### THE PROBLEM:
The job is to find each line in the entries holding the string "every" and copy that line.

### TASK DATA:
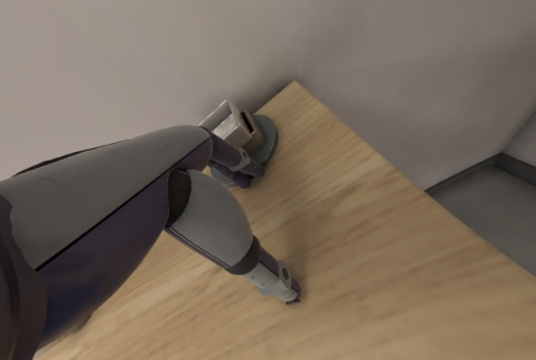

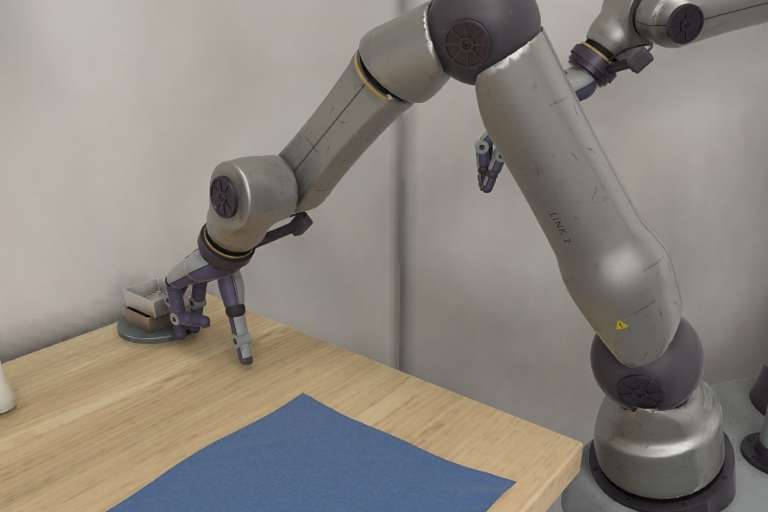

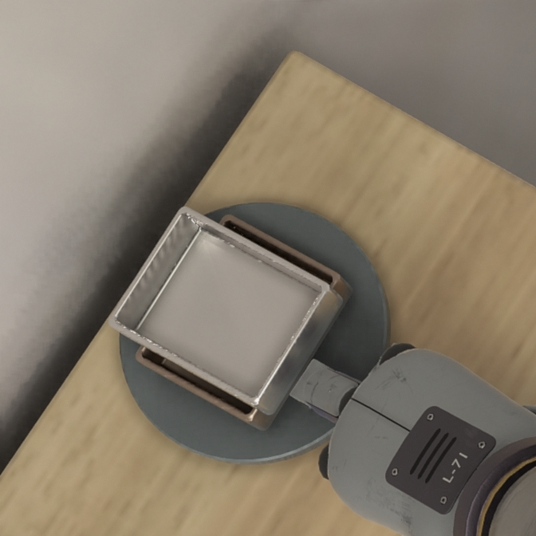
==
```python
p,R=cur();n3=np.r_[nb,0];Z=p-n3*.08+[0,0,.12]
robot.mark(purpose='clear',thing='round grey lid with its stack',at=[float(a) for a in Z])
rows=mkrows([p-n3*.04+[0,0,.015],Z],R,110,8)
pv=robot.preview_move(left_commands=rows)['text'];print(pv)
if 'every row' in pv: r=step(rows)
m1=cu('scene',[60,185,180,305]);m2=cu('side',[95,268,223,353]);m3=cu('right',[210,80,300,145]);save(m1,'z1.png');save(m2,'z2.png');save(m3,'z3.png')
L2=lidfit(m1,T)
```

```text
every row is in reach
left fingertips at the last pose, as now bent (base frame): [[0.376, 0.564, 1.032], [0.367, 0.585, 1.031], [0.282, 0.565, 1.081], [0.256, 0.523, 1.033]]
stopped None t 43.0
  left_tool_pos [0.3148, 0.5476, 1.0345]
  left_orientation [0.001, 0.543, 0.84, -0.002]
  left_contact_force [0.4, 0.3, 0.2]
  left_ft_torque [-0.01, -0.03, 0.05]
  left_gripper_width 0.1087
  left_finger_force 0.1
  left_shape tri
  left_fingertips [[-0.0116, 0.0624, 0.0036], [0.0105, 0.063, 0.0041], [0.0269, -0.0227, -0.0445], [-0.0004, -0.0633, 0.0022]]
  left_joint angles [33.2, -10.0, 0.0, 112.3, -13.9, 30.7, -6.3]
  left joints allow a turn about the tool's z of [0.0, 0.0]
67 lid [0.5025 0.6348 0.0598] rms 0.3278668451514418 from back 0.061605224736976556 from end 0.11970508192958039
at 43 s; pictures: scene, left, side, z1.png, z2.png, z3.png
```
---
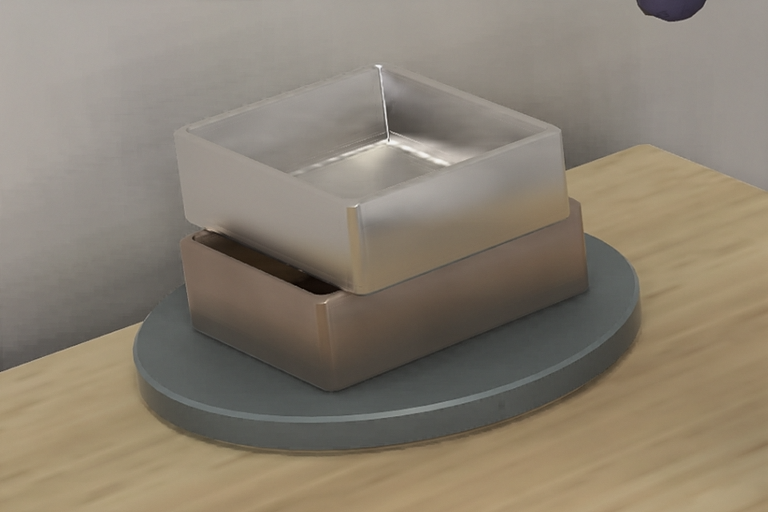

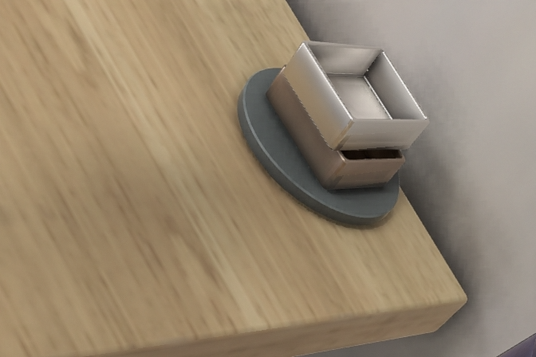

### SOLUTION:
if 'every row' in pv: r=step(rows)
every row is in reach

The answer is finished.